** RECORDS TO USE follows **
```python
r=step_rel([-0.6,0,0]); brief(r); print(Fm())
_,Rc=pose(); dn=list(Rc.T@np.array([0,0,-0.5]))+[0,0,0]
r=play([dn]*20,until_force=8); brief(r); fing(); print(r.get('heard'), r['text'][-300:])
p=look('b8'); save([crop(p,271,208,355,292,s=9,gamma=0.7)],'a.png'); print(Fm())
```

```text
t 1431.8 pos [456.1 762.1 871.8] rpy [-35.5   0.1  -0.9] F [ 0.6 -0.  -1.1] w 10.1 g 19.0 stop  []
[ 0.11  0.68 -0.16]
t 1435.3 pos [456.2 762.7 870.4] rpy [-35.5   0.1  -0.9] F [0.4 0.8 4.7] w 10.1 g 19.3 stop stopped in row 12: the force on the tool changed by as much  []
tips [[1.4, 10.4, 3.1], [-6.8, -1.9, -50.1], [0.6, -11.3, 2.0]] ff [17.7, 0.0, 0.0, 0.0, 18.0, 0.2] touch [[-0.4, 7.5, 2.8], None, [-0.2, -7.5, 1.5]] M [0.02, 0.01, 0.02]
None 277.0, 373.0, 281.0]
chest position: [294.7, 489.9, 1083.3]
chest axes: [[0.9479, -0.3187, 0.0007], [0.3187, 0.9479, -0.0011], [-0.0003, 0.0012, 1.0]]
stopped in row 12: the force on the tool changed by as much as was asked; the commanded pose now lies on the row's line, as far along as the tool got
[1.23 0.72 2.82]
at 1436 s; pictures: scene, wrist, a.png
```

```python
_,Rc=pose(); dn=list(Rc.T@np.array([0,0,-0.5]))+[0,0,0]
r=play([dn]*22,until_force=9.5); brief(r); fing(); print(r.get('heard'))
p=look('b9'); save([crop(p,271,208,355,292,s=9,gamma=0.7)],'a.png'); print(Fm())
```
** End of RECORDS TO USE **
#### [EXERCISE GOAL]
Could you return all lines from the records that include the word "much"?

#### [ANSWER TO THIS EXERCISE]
t 1435.3 pos [456.2 762.7 870.4] rpy [-35.5   0.1  -0.9] F [0.4 0.8 4.7] w 10.1 g 19.3 stop stopped in row 12: the force on the tool changed by as much  []
stopped in row 12: the force on the tool changed by as much as was asked; the commanded pose now lies on the row's line, as far along as the tool got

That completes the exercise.